Стоит очутиться в центре имперской столицы – и мы увидим ее парадные, стройные улицы и проспекты, лучами устремленные к Адмиралтейству. Купечески-столичная Гороховая несколько изменилась в ХХ столетии, когда с одной стороны ее перекрыли зданием ТЮЗа; Вознесенский проспект любезно провожает тебя до самой Фонтанки и, изящно приподнимая шляпу, раскланивается с Измайловским проспектом.
А вот и безупречный франт Невский… Устремившись в бесконечность, подхватывая на лету своих прохожих, он все тот же великолепный лгун и соблазнитель. Как отмечает В. Лелина: «Невский – это театр, это сцена с меняющимися декорациями, с местами для зрителей, с галеркой и кулуарами». Ничего не изменилось с тех пор, как Гоголь «раскусил» его.
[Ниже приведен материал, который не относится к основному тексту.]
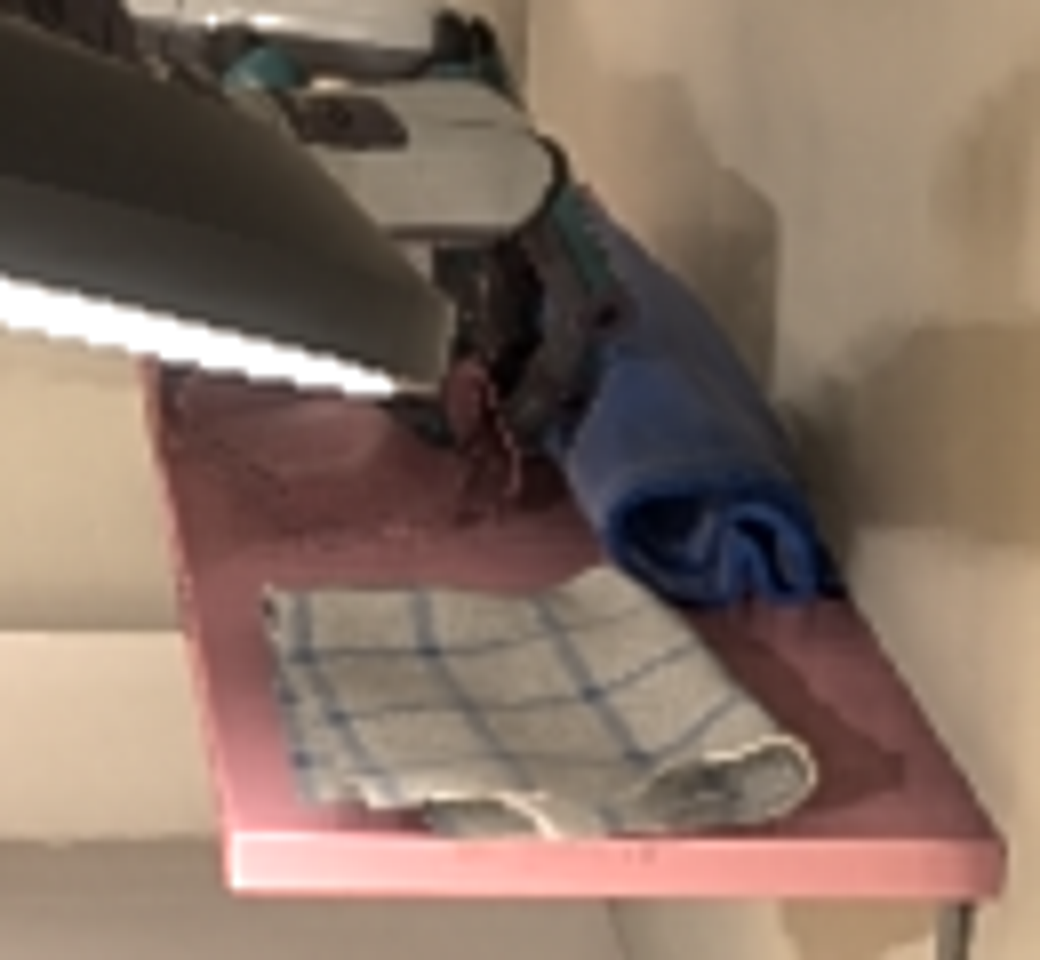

Только Время прокатилось по проспекту; кое-где задержалось, кое-где и следа не оставило.
…Сверкающие в зелени белокаменные павильоны Царского Села, фонтаны и каскады Петергофа приглашают на встречу с прошлым. Великокняжеские дворцы, сады, парки и сегодня служат местом дальних прогулок и воспоминаний.
…Деревья обступают мавзолеем «двухсот, трехсот и старше этих лет». И так воздушна тень в старинном гроте! А на земле аллей – везде, куда ни глянь – отметины тростей или зонтов. Листва напоминает нам шуршанье платьев времен екатерининских балов. Мелькнули чьи-то темные ресницы… и «тихий танец отдаленных встреч» нам повторила нимфа Эхо…
На все времена город на Неве и его окрестности являются удивительным творением величайших мастеров. Прелесть и роскошь этой северной Венеции – воистину ларец драгоценностей, который принадлежит России, всему миру, каждому цивилизованному человеку.